Endo Pharmaceuticals became the latest drugmaker to ink an off-label marketing settlement, in this case $192.7 million to resolve charges it promoted pain patch Lidoderm for unapproved uses.

According to a statement from the Justice Department, sales managers for Endo instructed certain sales reps on how to “expand sales conversations” with doctors beyond post-herpetic neuralgia (PNH), its only FDA-approved use, and also pushed promotion of the patch in workers' compensation clinics. PNH is a complication of shingles.

“The safety and efficacy of drugs must be shown by science, not sales pitches,” said US Attorney for the Northern District of New York Richard Hartunian, in the statement.

The settlement is comprised of a deferred prosecution agreement to resolve a criminal charge, along with forfeiture of $20.8 million, plus civil false-claims settlements of $171.9 million.

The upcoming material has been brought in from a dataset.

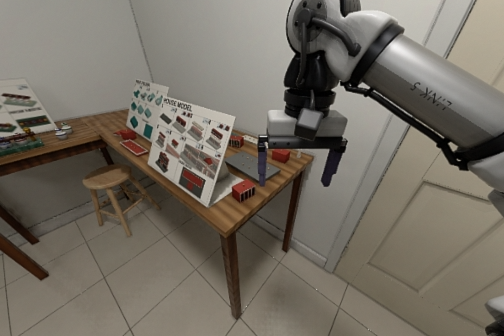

In the deferred prosecution agreement, Endo admitted that it intended that Lidoderm be used for unapproved indications and that it promoted the patch to HCPs for those unapproved indications—including low back pain, diabetic neuropathy and carpal tunnel syndrome between 2002 and 2006—criminal information filed in the Northern District of New York alleged.

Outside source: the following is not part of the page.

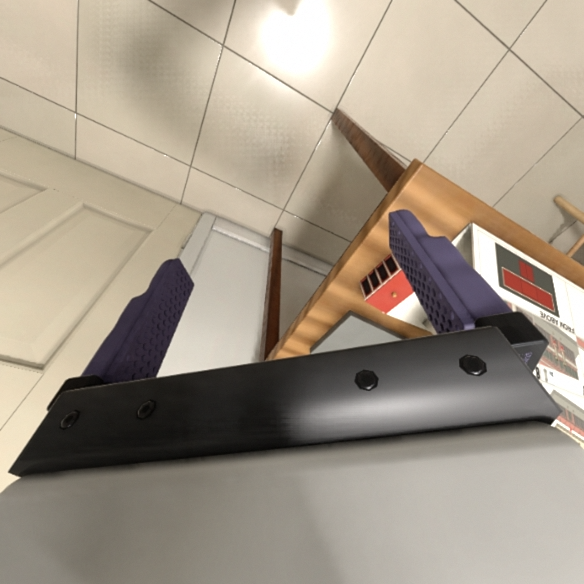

Also as part of the settlement, Endo agreed to enter into a Corporate Integrity Agreement (CIA) with the Department of Health and Human Services Office of Inspector General.

The settlement resolves three pending “whistleblower” suits filed against the company by two sales reps—former Lidoderm sales reps Max Weathersby and Gursheel Dhillon—and a physician, Peggy Ryan. Their share of the settlement monies has not been determined. 

New York led the national team representing the states in the investigation and subsequent civil settlement. “Illegally marketing drugs off-label puts patient lives at risk and rips off New York taxpayers and the state by defrauding Medicaid and other programs,” NY AG Eric Schneiderman said in a statement.

The total amount is relatively modest compared to other recent settlements, which include Johnson & Johnson's $2.2-billion payout in November to resolve charges it improperly marketed anti-psychotics Risperdal and Invega as well as heart drug Natrecor. In 2012, GlaxoSmithKline said it would pay $3 billion—the largest such settlement ever—to clear up charges it promoted antidepressants Paxil and Wellbutrin for unindicated uses and withheld safety data on diabetes drug Avandia.